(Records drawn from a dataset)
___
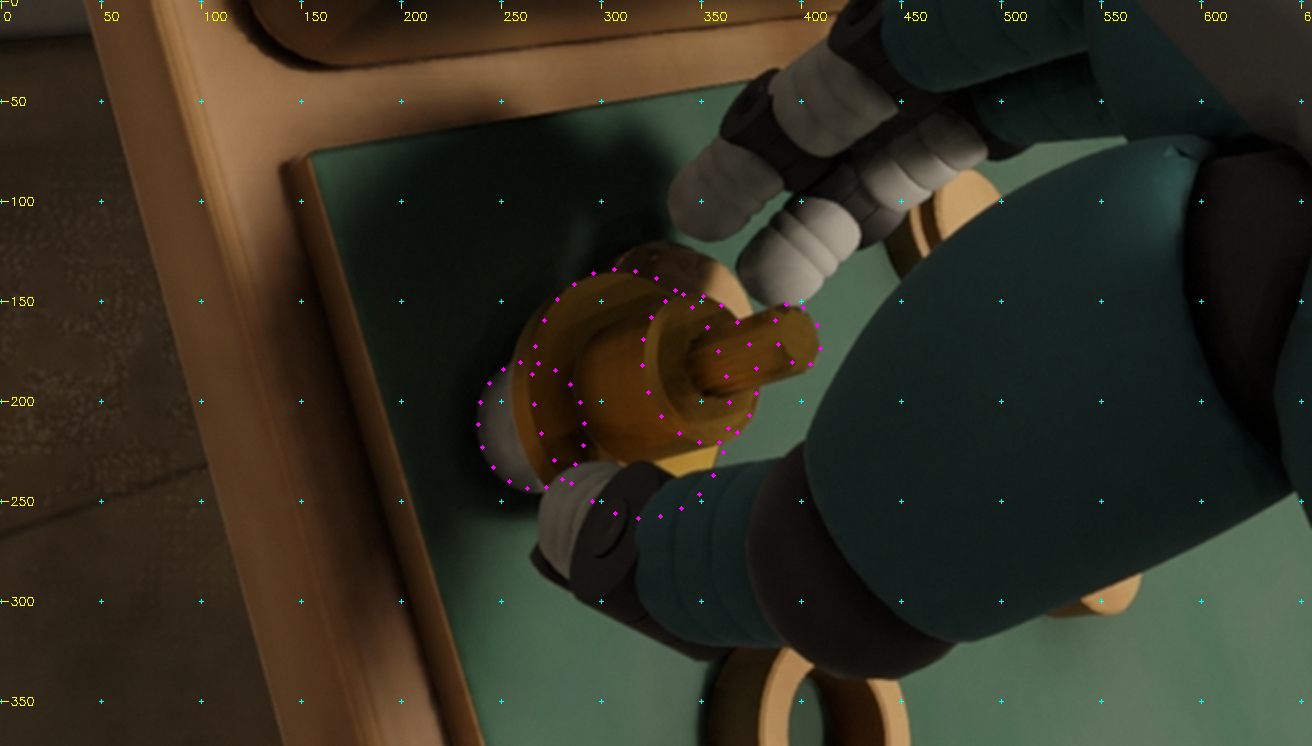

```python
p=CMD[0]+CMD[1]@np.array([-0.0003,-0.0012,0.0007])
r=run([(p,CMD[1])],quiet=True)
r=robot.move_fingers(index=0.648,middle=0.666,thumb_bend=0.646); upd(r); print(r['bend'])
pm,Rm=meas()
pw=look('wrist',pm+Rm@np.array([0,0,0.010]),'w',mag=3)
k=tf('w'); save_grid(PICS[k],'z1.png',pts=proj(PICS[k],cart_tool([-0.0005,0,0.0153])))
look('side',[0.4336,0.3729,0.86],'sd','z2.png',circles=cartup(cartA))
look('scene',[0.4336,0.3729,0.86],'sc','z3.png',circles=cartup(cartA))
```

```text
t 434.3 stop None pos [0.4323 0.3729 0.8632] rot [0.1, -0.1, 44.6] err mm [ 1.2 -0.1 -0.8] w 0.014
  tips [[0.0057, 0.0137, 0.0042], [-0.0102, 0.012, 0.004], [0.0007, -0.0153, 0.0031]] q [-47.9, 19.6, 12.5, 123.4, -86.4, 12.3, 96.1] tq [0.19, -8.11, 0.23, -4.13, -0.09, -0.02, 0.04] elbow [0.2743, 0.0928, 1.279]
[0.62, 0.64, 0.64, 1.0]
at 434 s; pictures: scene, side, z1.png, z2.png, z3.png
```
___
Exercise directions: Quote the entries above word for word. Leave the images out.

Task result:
```python
p=CMD[0]+CMD[1]@np.array([-0.0003,-0.0012,0.0007])
r=run([(p,CMD[1])],quiet=True)
r=robot.move_fingers(index=0.648,middle=0.666,thumb_bend=0.646); upd(r); print(r['bend'])
pm,Rm=meas()
pw=look('wrist',pm+Rm@np.array([0,0,0.010]),'w',mag=3)
k=tf('w'); save_grid(PICS[k],'z1.png',pts=proj(PICS[k],cart_tool([-0.0005,0,0.0153])))
look('side',[0.4336,0.3729,0.86],'sd','z2.png',circles=cartup(cartA))
look('scene',[0.4336,0.3729,0.86],'sc','z3.png',circles=cartup(cartA))
```

```text
t 434.3 stop None pos [0.4323 0.3729 0.8632] rot [0.1, -0.1, 44.6] err mm [ 1.2 -0.1 -0.8] w 0.014
  tips [[0.0057, 0.0137, 0.0042], [-0.0102, 0.012, 0.004], [0.0007, -0.0153, 0.0031]] q [-47.9, 19.6, 12.5, 123.4, -86.4, 12.3, 96.1] tq [0.19, -8.11, 0.23, -4.13, -0.09, -0.02, 0.04] elbow [0.2743, 0.0928, 1.279]
[0.62, 0.64, 0.64, 1.0]
at 434 s; pictures: scene, side, z1.png, z2.png, z3.png
```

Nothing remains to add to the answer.